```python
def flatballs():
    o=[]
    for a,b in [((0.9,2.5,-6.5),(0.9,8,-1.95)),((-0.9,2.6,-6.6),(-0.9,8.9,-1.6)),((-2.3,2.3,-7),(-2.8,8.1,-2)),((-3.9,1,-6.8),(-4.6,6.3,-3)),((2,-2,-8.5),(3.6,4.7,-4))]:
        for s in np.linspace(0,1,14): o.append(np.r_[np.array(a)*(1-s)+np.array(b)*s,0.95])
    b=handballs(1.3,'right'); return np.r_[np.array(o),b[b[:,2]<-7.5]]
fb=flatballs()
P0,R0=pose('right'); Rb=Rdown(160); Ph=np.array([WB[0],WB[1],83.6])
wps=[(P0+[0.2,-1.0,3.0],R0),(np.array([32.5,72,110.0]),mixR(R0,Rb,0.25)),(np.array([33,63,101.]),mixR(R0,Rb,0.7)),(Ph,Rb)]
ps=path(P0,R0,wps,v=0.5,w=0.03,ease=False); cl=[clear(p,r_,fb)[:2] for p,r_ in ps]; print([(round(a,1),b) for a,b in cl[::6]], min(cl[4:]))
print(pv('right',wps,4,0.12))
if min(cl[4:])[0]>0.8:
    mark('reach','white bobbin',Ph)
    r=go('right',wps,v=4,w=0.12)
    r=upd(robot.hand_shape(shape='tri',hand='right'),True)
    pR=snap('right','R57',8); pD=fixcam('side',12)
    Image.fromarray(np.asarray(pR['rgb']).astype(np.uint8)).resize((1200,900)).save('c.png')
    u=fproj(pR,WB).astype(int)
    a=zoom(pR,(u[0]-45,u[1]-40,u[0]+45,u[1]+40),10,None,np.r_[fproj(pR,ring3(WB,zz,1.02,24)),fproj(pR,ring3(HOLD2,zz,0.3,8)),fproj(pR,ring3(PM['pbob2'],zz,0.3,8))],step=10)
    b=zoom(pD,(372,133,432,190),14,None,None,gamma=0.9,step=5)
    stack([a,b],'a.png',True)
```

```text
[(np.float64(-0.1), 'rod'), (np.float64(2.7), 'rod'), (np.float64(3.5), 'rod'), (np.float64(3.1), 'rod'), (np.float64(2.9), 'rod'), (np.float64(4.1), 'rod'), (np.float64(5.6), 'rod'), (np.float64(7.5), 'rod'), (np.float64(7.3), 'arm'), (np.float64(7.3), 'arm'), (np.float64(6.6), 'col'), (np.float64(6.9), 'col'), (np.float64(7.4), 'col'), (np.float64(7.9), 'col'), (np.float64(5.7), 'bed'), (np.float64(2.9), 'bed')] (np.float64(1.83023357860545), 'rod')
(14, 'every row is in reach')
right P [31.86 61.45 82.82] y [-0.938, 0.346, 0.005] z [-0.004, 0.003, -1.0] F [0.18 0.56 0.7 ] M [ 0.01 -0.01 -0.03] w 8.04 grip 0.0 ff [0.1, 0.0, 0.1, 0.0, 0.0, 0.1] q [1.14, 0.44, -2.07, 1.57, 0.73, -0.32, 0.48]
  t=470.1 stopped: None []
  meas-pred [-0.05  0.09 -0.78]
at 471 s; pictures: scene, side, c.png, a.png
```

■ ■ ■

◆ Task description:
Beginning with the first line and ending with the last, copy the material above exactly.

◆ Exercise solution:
```python
def flatballs():
    o=[]
    for a,b in [((0.9,2.5,-6.5),(0.9,8,-1.95)),((-0.9,2.6,-6.6),(-0.9,8.9,-1.6)),((-2.3,2.3,-7),(-2.8,8.1,-2)),((-3.9,1,-6.8),(-4.6,6.3,-3)),((2,-2,-8.5),(3.6,4.7,-4))]:
        for s in np.linspace(0,1,14): o.append(np.r_[np.array(a)*(1-s)+np.array(b)*s,0.95])
    b=handballs(1.3,'right'); return np.r_[np.array(o),b[b[:,2]<-7.5]]
fb=flatballs()
P0,R0=pose('right'); Rb=Rdown(160); Ph=np.array([WB[0],WB[1],83.6])
wps=[(P0+[0.2,-1.0,3.0],R0),(np.array([32.5,72,110.0]),mixR(R0,Rb,0.25)),(np.array([33,63,101.]),mixR(R0,Rb,0.7)),(Ph,Rb)]
ps=path(P0,R0,wps,v=0.5,w=0.03,ease=False); cl=[clear(p,r_,fb)[:2] for p,r_ in ps]; print([(round(a,1),b) for a,b in cl[::6]], min(cl[4:]))
print(pv('right',wps,4,0.12))
if min(cl[4:])[0]>0.8:
    mark('reach','white bobbin',Ph)
    r=go('right',wps,v=4,w=0.12)
    r=upd(robot.hand_shape(shape='tri',hand='right'),True)
    pR=snap('right','R57',8); pD=fixcam('side',12)
    Image.fromarray(np.asarray(pR['rgb']).astype(np.uint8)).resize((1200,900)).save('c.png')
    u=fproj(pR,WB).astype(int)
    a=zoom(pR,(u[0]-45,u[1]-40,u[0]+45,u[1]+40),10,None,np.r_[fproj(pR,ring3(WB,zz,1.02,24)),fproj(pR,ring3(HOLD2,zz,0.3,8)),fproj(pR,ring3(PM['pbob2'],zz,0.3,8))],step=10)
    b=zoom(pD,(372,133,432,190),14,None,None,gamma=0.9,step=5)
    stack([a,b],'a.png',True)
```

```text
[(np.float64(-0.1), 'rod'), (np.float64(2.7), 'rod'), (np.float64(3.5), 'rod'), (np.float64(3.1), 'rod'), (np.float64(2.9), 'rod'), (np.float64(4.1), 'rod'), (np.float64(5.6), 'rod'), (np.float64(7.5), 'rod'), (np.float64(7.3), 'arm'), (np.float64(7.3), 'arm'), (np.float64(6.6), 'col'), (np.float64(6.9), 'col'), (np.float64(7.4), 'col'), (np.float64(7.9), 'col'), (np.float64(5.7), 'bed'), (np.float64(2.9), 'bed')] (np.float64(1.83023357860545), 'rod')
(14, 'every row is in reach')
right P [31.86 61.45 82.82] y [-0.938, 0.346, 0.005] z [-0.004, 0.003, -1.0] F [0.18 0.56 0.7 ] M [ 0.01 -0.01 -0.03] w 8.04 grip 0.0 ff [0.1, 0.0, 0.1, 0.0, 0.0, 0.1] q [1.14, 0.44, -2.07, 1.57, 0.73, -0.32, 0.48]
  t=470.1 stopped: None []
  meas-pred [-0.05  0.09 -0.78]
at 471 s; pictures: scene, side, c.png, a.png
```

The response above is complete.